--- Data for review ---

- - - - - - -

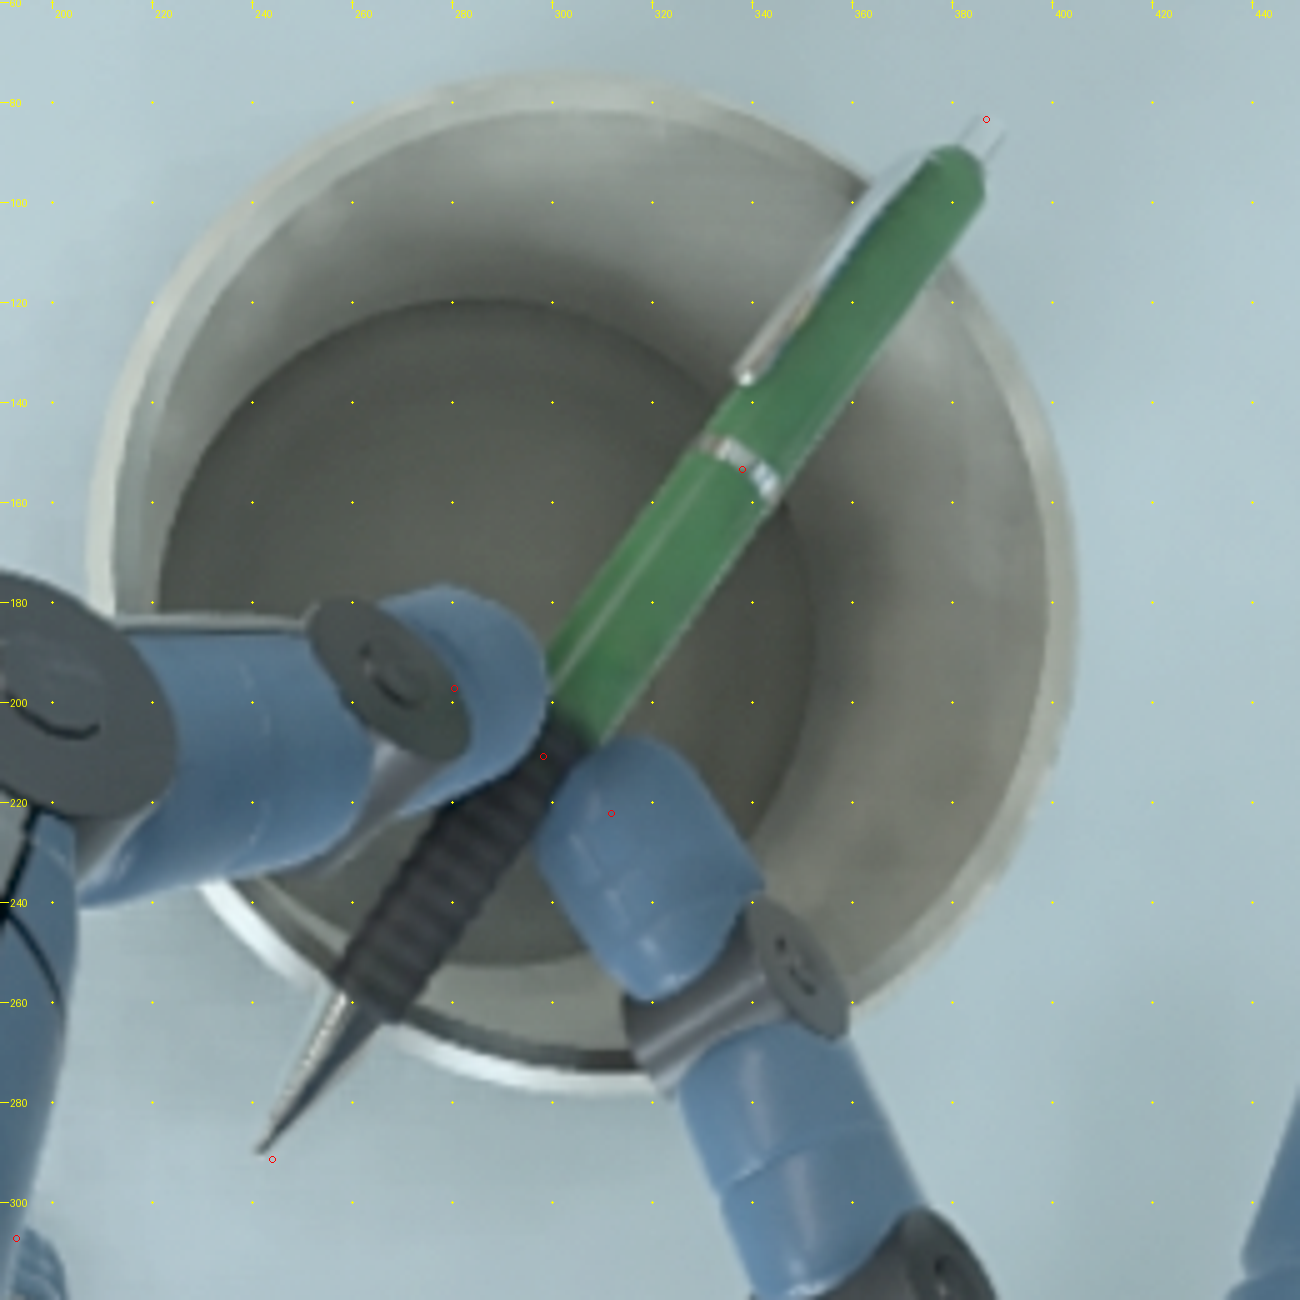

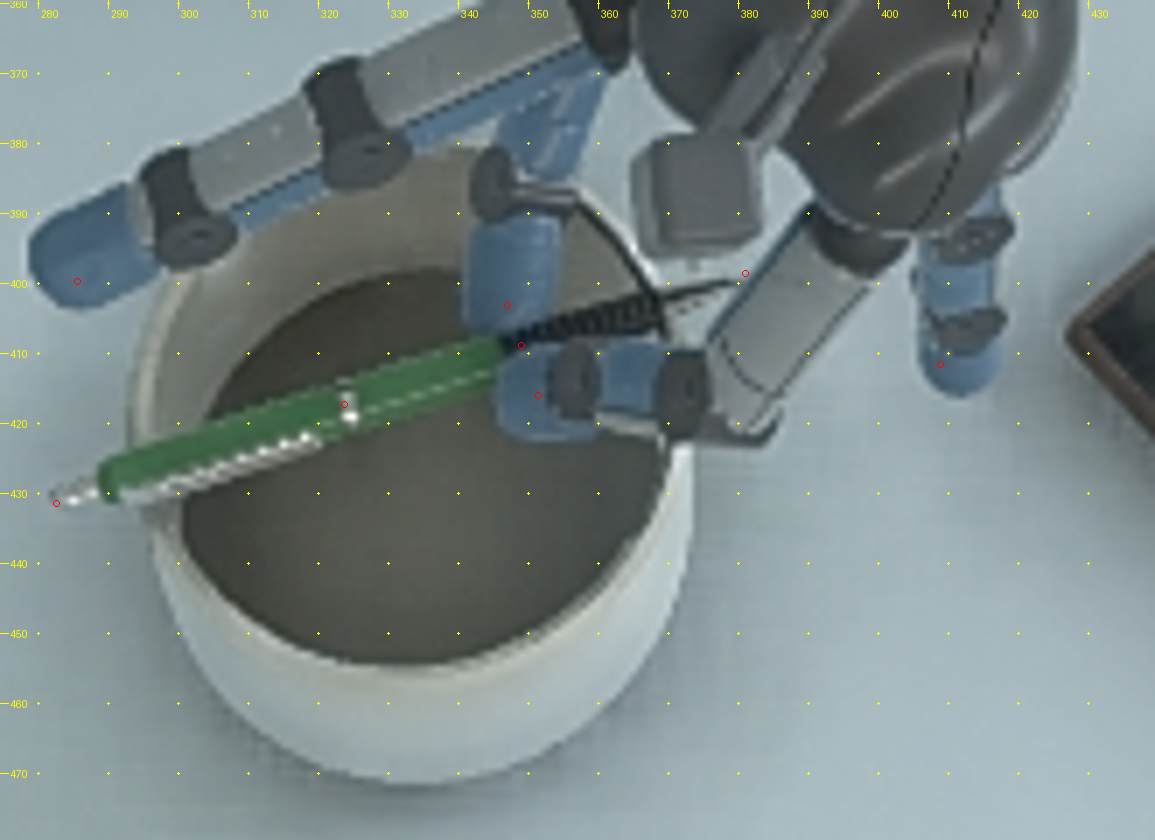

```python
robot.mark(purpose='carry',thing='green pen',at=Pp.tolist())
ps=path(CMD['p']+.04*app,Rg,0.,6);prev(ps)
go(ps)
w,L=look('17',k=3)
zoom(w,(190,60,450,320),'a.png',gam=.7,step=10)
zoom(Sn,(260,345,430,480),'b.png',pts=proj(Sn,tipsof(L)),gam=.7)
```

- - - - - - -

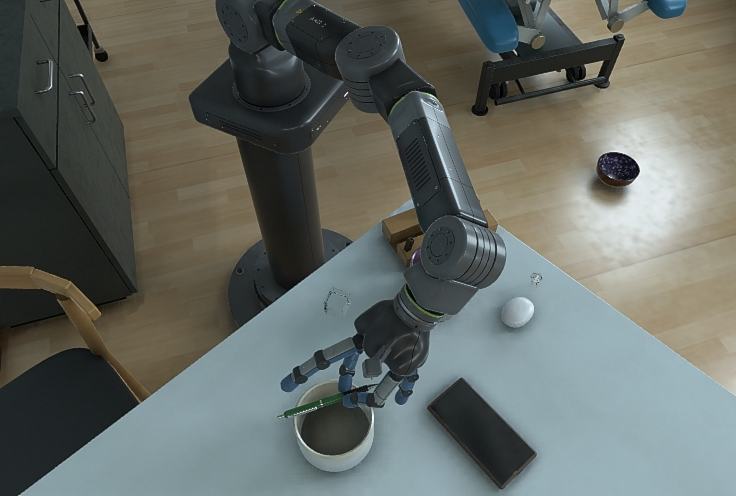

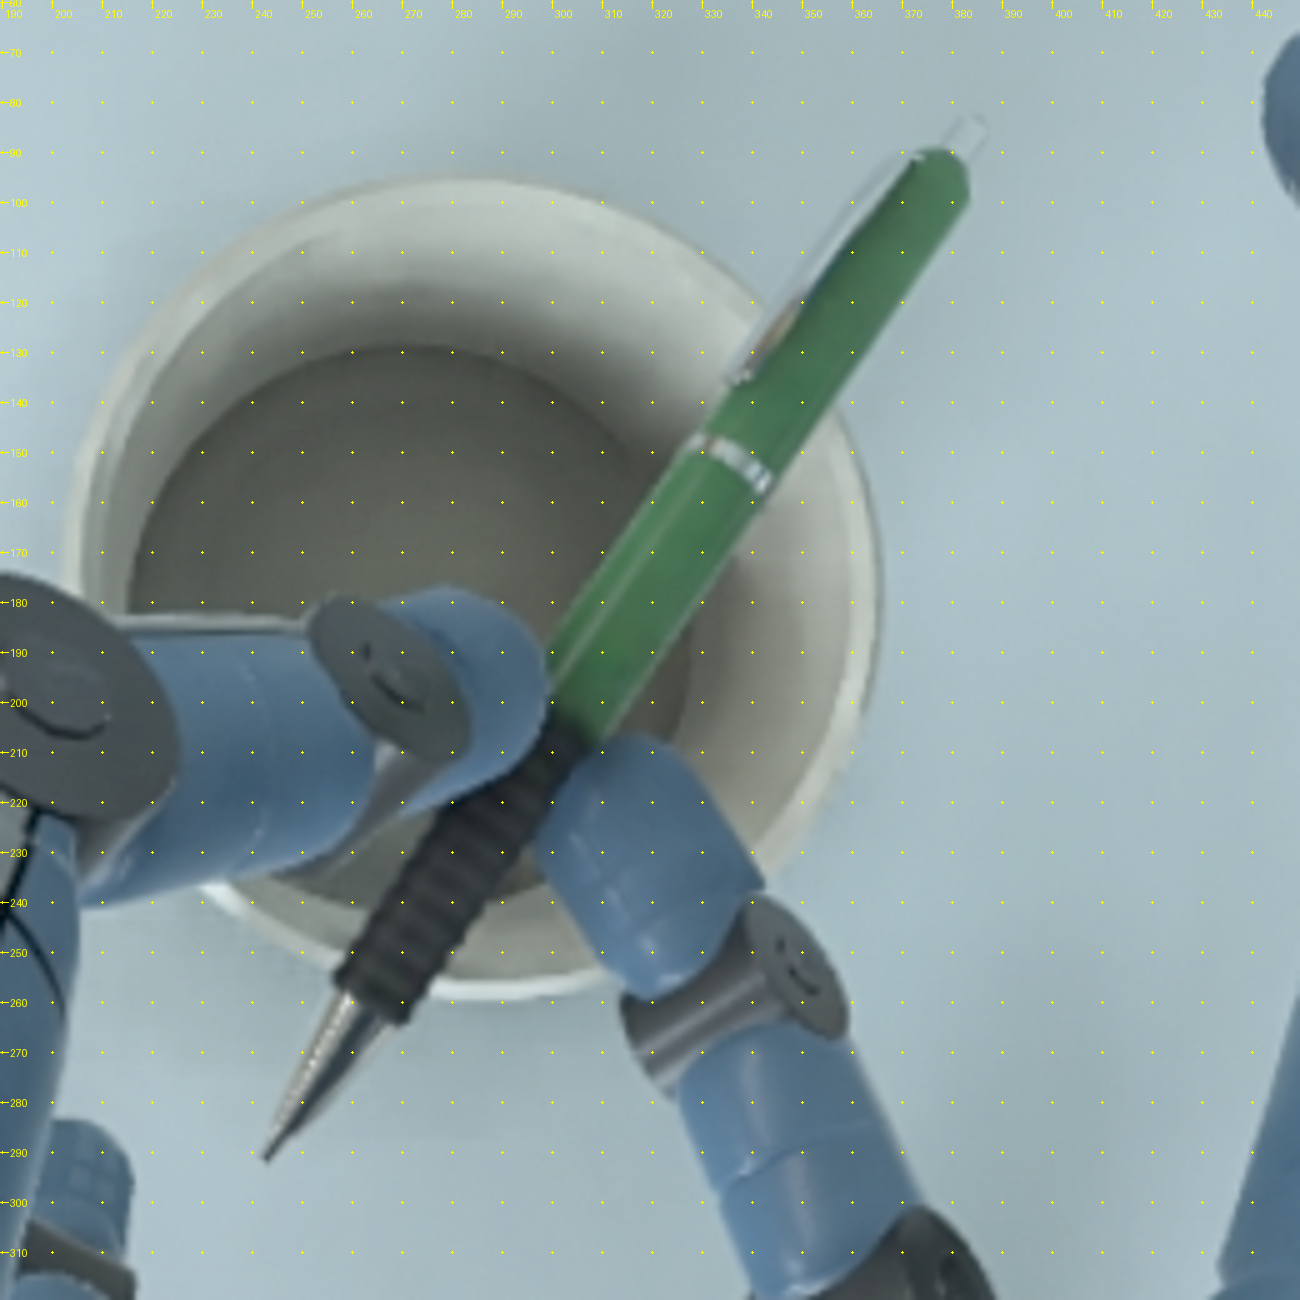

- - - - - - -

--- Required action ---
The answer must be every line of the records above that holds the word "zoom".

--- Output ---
zoom(w,(190,60,450,320),'a.png',gam=.7,step=10)
zoom(Sn,(260,345,430,480),'b.png',pts=proj(Sn,tipsof(L)),gam=.7)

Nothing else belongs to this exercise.